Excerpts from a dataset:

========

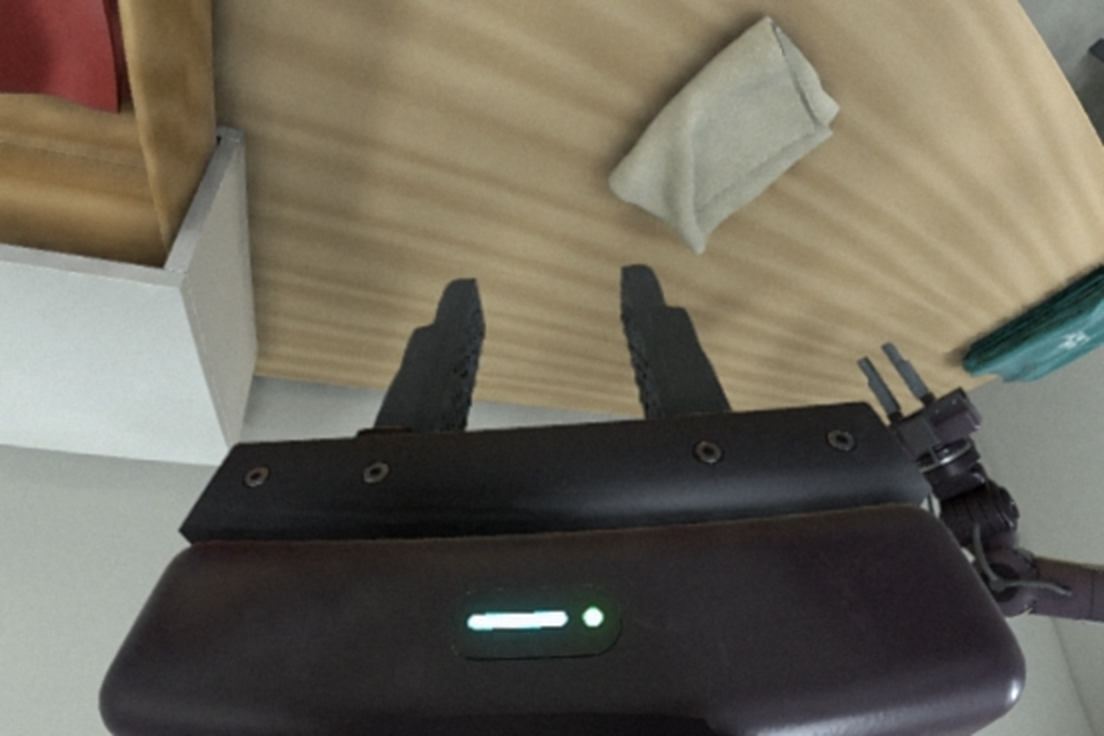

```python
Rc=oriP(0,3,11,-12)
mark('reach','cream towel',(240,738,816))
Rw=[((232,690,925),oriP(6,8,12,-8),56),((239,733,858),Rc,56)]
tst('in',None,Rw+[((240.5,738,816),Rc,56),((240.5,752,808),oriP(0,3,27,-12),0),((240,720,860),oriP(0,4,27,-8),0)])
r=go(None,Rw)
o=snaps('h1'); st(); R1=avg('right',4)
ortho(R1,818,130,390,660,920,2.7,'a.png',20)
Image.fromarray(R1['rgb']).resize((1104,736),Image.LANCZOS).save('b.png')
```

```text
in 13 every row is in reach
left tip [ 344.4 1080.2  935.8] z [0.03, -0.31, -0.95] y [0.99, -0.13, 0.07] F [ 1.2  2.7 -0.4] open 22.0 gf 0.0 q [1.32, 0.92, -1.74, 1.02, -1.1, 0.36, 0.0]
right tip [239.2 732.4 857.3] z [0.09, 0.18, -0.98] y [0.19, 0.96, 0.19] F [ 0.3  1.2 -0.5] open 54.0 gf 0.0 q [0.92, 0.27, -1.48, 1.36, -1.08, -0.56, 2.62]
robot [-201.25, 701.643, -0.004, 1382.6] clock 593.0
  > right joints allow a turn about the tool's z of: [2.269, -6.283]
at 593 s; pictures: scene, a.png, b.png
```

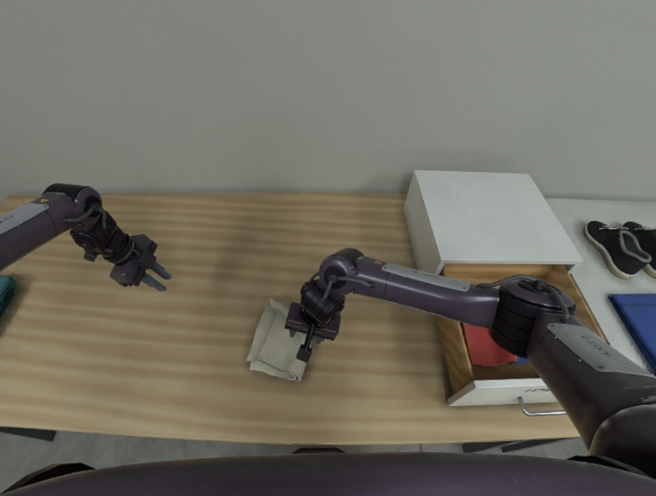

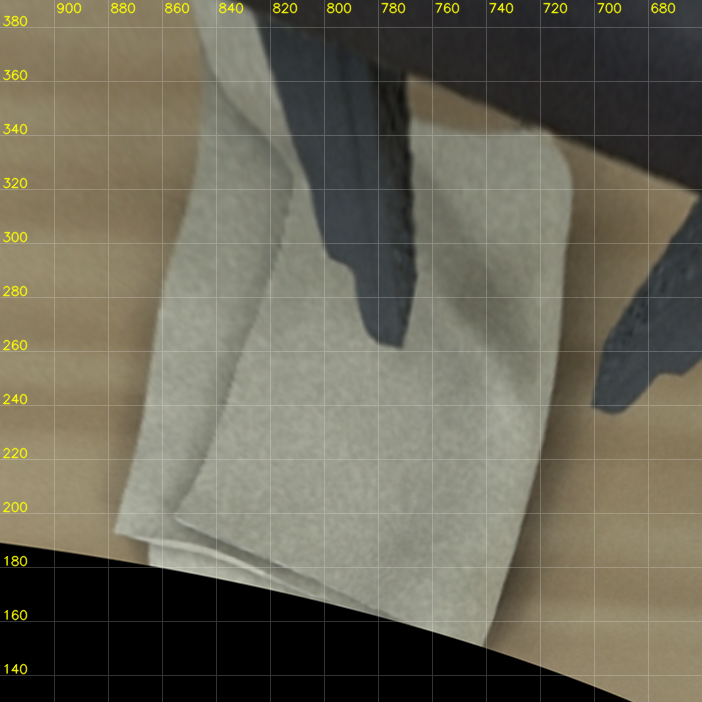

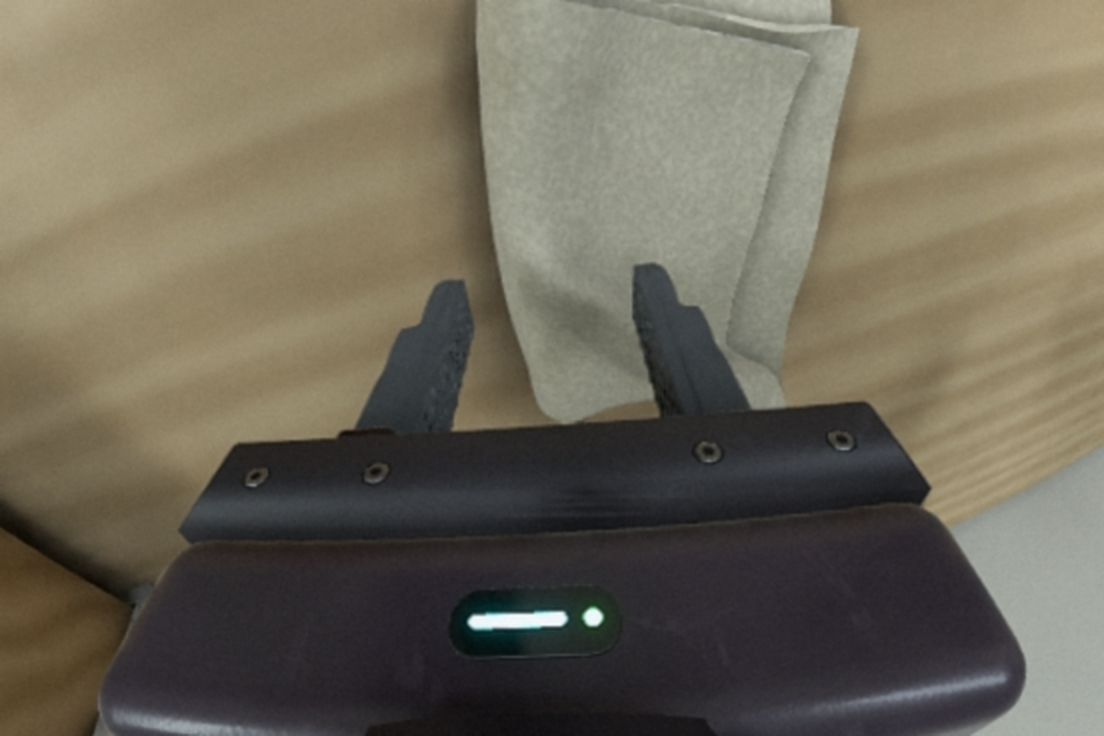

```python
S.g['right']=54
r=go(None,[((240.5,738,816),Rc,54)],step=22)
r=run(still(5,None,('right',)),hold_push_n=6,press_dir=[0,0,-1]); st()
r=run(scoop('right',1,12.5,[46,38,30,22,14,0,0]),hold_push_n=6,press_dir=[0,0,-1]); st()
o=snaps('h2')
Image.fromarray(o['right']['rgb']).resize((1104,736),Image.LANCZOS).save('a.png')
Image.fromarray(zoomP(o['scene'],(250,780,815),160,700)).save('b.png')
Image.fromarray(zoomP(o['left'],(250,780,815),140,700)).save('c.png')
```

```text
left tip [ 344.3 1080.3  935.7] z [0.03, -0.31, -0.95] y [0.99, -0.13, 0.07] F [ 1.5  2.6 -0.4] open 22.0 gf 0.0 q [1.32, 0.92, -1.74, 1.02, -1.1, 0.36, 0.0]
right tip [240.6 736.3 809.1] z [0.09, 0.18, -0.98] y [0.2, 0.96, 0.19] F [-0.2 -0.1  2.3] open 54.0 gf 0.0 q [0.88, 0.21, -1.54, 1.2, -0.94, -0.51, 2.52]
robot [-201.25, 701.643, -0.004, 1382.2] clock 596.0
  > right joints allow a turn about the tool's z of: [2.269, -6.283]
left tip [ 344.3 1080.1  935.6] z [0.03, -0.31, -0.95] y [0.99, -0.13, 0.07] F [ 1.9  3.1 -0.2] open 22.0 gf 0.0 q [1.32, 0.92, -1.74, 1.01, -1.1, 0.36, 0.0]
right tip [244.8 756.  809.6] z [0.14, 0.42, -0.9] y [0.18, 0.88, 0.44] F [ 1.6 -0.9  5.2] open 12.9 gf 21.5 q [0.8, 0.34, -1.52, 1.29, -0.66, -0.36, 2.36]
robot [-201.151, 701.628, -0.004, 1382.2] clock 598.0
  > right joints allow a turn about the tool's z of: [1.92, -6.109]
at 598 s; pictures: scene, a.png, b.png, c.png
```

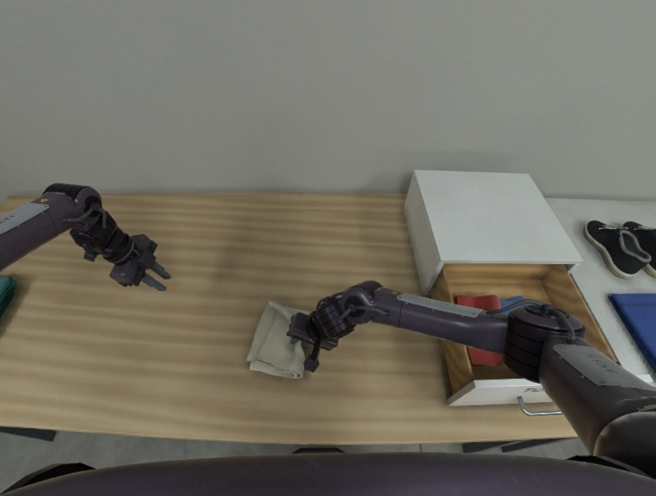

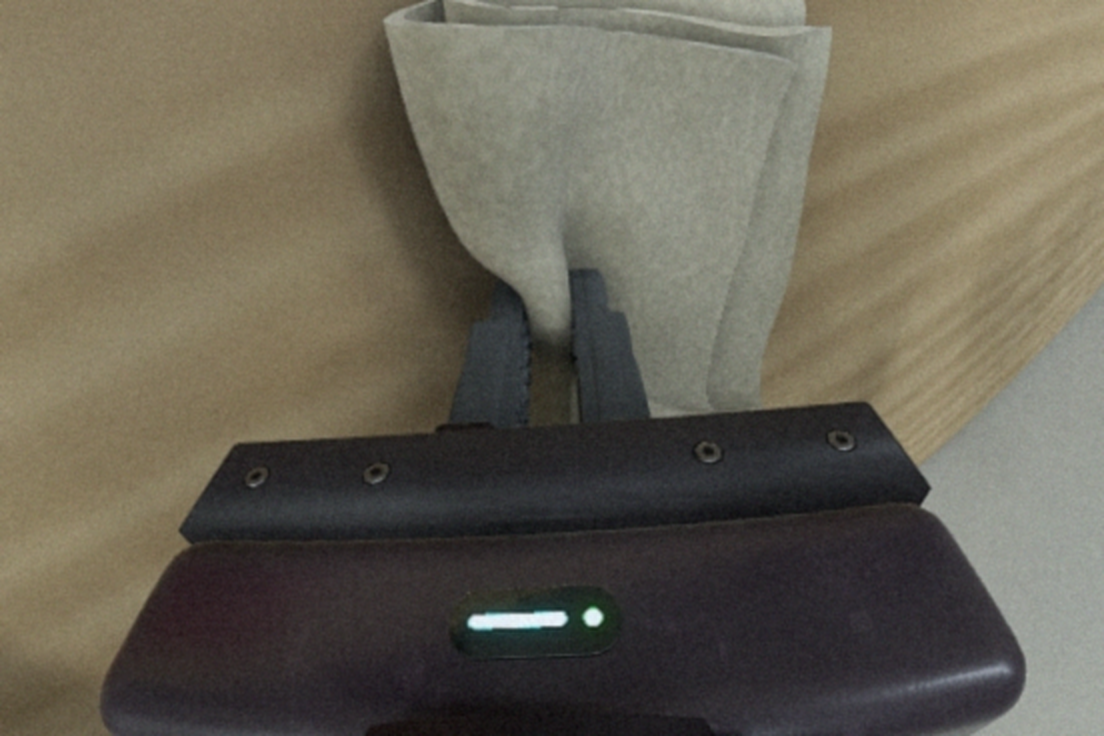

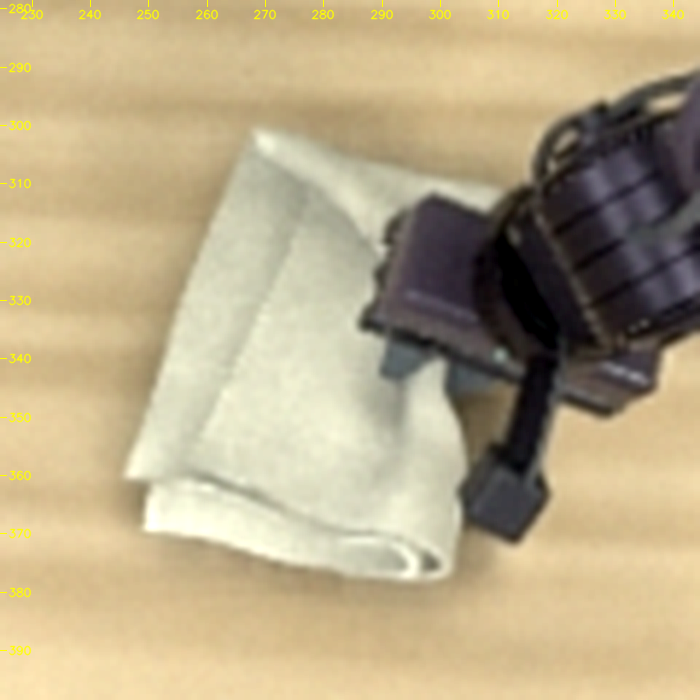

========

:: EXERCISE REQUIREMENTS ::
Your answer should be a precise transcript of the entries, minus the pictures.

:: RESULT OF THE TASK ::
```python
Rc=oriP(0,3,11,-12)
mark('reach','cream towel',(240,738,816))
Rw=[((232,690,925),oriP(6,8,12,-8),56),((239,733,858),Rc,56)]
tst('in',None,Rw+[((240.5,738,816),Rc,56),((240.5,752,808),oriP(0,3,27,-12),0),((240,720,860),oriP(0,4,27,-8),0)])
r=go(None,Rw)
o=snaps('h1'); st(); R1=avg('right',4)
ortho(R1,818,130,390,660,920,2.7,'a.png',20)
Image.fromarray(R1['rgb']).resize((1104,736),Image.LANCZOS).save('b.png')
```

```text
in 13 every row is in reach
left tip [ 344.4 1080.2  935.8] z [0.03, -0.31, -0.95] y [0.99, -0.13, 0.07] F [ 1.2  2.7 -0.4] open 22.0 gf 0.0 q [1.32, 0.92, -1.74, 1.02, -1.1, 0.36, 0.0]
right tip [239.2 732.4 857.3] z [0.09, 0.18, -0.98] y [0.19, 0.96, 0.19] F [ 0.3  1.2 -0.5] open 54.0 gf 0.0 q [0.92, 0.27, -1.48, 1.36, -1.08, -0.56, 2.62]
robot [-201.25, 701.643, -0.004, 1382.6] clock 593.0
  > right joints allow a turn about the tool's z of: [2.269, -6.283]
at 593 s; pictures: scene, a.png, b.png
```




```python
S.g['right']=54
r=go(None,[((240.5,738,816),Rc,54)],step=22)
r=run(still(5,None,('right',)),hold_push_n=6,press_dir=[0,0,-1]); st()
r=run(scoop('right',1,12.5,[46,38,30,22,14,0,0]),hold_push_n=6,press_dir=[0,0,-1]); st()
o=snaps('h2')
Image.fromarray(o['right']['rgb']).resize((1104,736),Image.LANCZOS).save('a.png')
Image.fromarray(zoomP(o['scene'],(250,780,815),160,700)).save('b.png')
Image.fromarray(zoomP(o['left'],(250,780,815),140,700)).save('c.png')
```

```text
left tip [ 344.3 1080.3  935.7] z [0.03, -0.31, -0.95] y [0.99, -0.13, 0.07] F [ 1.5  2.6 -0.4] open 22.0 gf 0.0 q [1.32, 0.92, -1.74, 1.02, -1.1, 0.36, 0.0]
right tip [240.6 736.3 809.1] z [0.09, 0.18, -0.98] y [0.2, 0.96, 0.19] F [-0.2 -0.1  2.3] open 54.0 gf 0.0 q [0.88, 0.21, -1.54, 1.2, -0.94, -0.51, 2.52]
robot [-201.25, 701.643, -0.004, 1382.2] clock 596.0
  > right joints allow a turn about the tool's z of: [2.269, -6.283]
left tip [ 344.3 1080.1  935.6] z [0.03, -0.31, -0.95] y [0.99, -0.13, 0.07] F [ 1.9  3.1 -0.2] open 22.0 gf 0.0 q [1.32, 0.92, -1.74, 1.01, -1.1, 0.36, 0.0]
right tip [244.8 756.  809.6] z [0.14, 0.42, -0.9] y [0.18, 0.88, 0.44] F [ 1.6 -0.9  5.2] open 12.9 gf 21.5 q [0.8, 0.34, -1.52, 1.29, -0.66, -0.36, 2.36]
robot [-201.151, 701.628, -0.004, 1382.2] clock 598.0
  > right joints allow a turn about the tool's z of: [1.92, -6.109]
at 598 s; pictures: scene, a.png, b.png, c.png
```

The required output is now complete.